Linda smette di digitare, alza gli occhi dallo schermo.

«Seb?» chiede.

In effetti, penso di non aver mai detto nulla su di lui durante le nostre sessioni. Magari non l'ho nemmeno nominato. Di solito mi lamento dei miei o di Isabel che continua a fregarmi la play. Qualunque cosa, pur di non parlare di ciò che è importante, della cosa che mi sta succhiando via la vita dalle vene.

«Un amico.» sorrido.
«Il mio migliore amico.»

«Non mi avevi mai parlato di lui.»
È il suo modo per dirmi di andare a ruota libera, di buttare fuori tutto ciò che mi passa per la testa.

«L'ho conosciuto qualche mese fa. È bello, molto.» le dico e, come ogni volta che penso a lui, il mio sorriso si allarga.
«Di recente ha fatto a botte per me, ero arrabbiato, ma si è fatto perdonare subito.» aggiungo, ridacchiando, nervoso.
«Però ora ha una stupida ragazza.» concludo, grattandomi la nuca, un gesto che Sebastian fa spesso e che deve avermi trasmesso.

«E questo ti causa turbamento emotivo?»

Perché alla fine l'argomento principale è sempre un "turbamento emotivo"?
Mi lamento, ma non oso dare sfogo ai miei pensieri, anche se non riesco a trattenere uno sbuffo. Mi muovo, stressato, sulla poltrona, lei se ne accorge.

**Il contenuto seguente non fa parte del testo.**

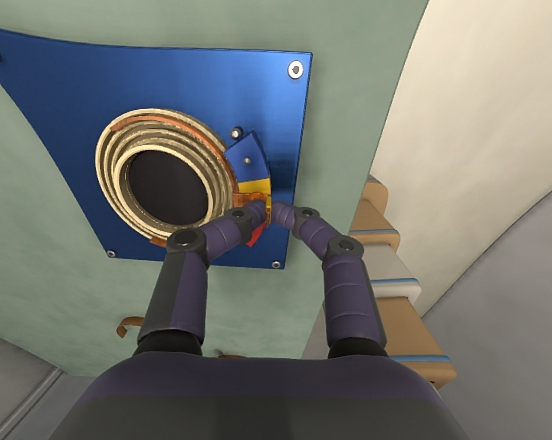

«Se mi stai chiedendo se voglio sbattergli la testa contro il marciapiede, la risposta è sì.» aggrotto le sopracciglia, poi mi rendo conto che Linda tende a prendermi troppo sul serio, quindi correggo il tiro, notando il suo viso scurirsi.
«Metaforicamente parlando. Santo cielo, non gli farei mai del male!» esclamo.
«È l'unico che mi capisce davvero in questo schifo di mondo.»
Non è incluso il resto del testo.